Essai sur le Principe de Population
Thomas-Robert MALTHUS
Une seule santé, 2024-2026
Ce bloc-notes apporte des nouvelles scientifiques peu répandues. Son écriture a commencé en 2000, avec le séminaire Stanislas Noria à Hong Kong, bien avant l'existence de ce qu'on appelle aujourd'hui maladroitement « blog ». Bien sûr, le savoir présenté ici n'entre pas en compétition avec les nouvelles d'agences de presse comme l'Agence France Presse ou Reuters. Il sélectionne une information souvent absente des media habituels et, pour la Chine, provenant d'informateurs avertis. Cependant on notera que depuis quelque temps un changement politique majeur dans l'ouverture de la Chine au monde ne permet plus d'y avoir un accès fiable à l'information. Ce bloc-notes apporte aussi des connaissances sur l'Histoire des Sciences et la création des concepts utilisés par la biologie moderne, souvent sous la forme d'une mise à jour de la génomique. Un aspect important de ce qu'est la Science a été discuté au cours d'une conférence donnée à l'Université Zhong Shan (中山大學) de Guangzhou (广州) au début des années 1990.

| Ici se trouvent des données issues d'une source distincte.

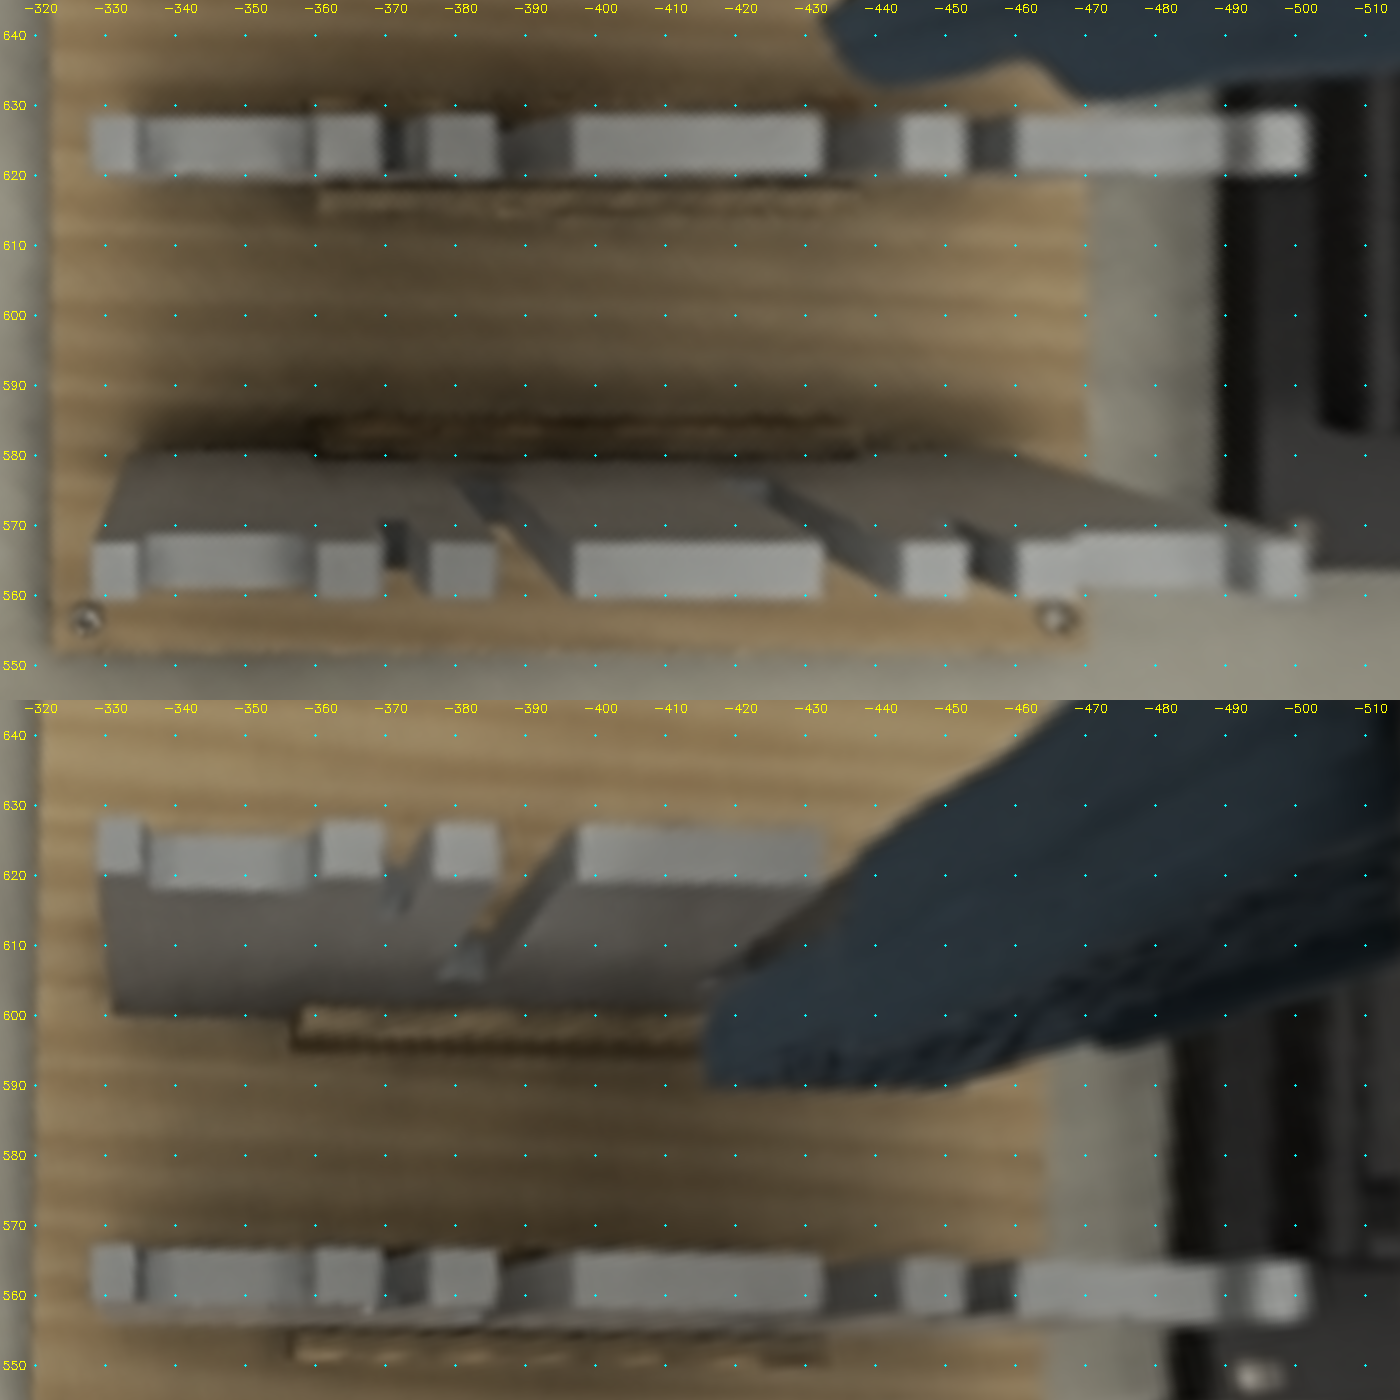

Pour comprendre la biologie, savoir écrire à son propos ou en parler, quelques lectures sont utiles. Nous donnons des liens pour retrouver des informations importantes, y compris à nos propres publications lorsqu'elles sont destinées à un public éclairé non spécialisé. Une page est consacrée à la génomique, mais une information plus étoffée peut être trouvée dans La Barque de Delphes (Odile Jacob, mai 1998). La version anglaise du texte a été mise à jour en 2003 et réorganisée, The Delphic Boat (Harvard University Press, Cambridge, USA). Elle donne une vue plus anglo-américaine du même savoir.
Les sources les plus visibles sont supposées accessibles au lecteur. Le bloc-notes de Crawford Kilian s'est désormais étendu à toutes sortes d'autres maladies et surveille la Toile avec soin. Le Center for Infectious Disease Research Policy (CIDRAP) de l'Université du Minnesota, et le site de l'Organisation Mondiale de la Santé (OMS) sont des sources d'information prioritaires. Plusieurs sites donnent des nouvelles à propos de la grippe saisonnière A (H3N2) et de la grippe aviaire (H5N1, H7N7, H9N2). L'information circule aujourd'hui très rapidement, et nous n'apportons donc ici que des compléments. Parmi les épisodes possibles qui créeraient des ravages, il y a les épidémies liées au sérotype H2, H2N2 en particulier, qui pourraient être très meurtrières. Pour les grippes H7N9, H9N2, H5N1 et désormais aussi H3N8 les données sont accessibles directement à notre page en anglais (lorsqu'il y a lieu d'en parler) et au centre de surveillance de Hong Kong. Pour les pandémies, espérons que, contrairement au SRAS, l'épidémie de COVID-19 aura servi de leçon.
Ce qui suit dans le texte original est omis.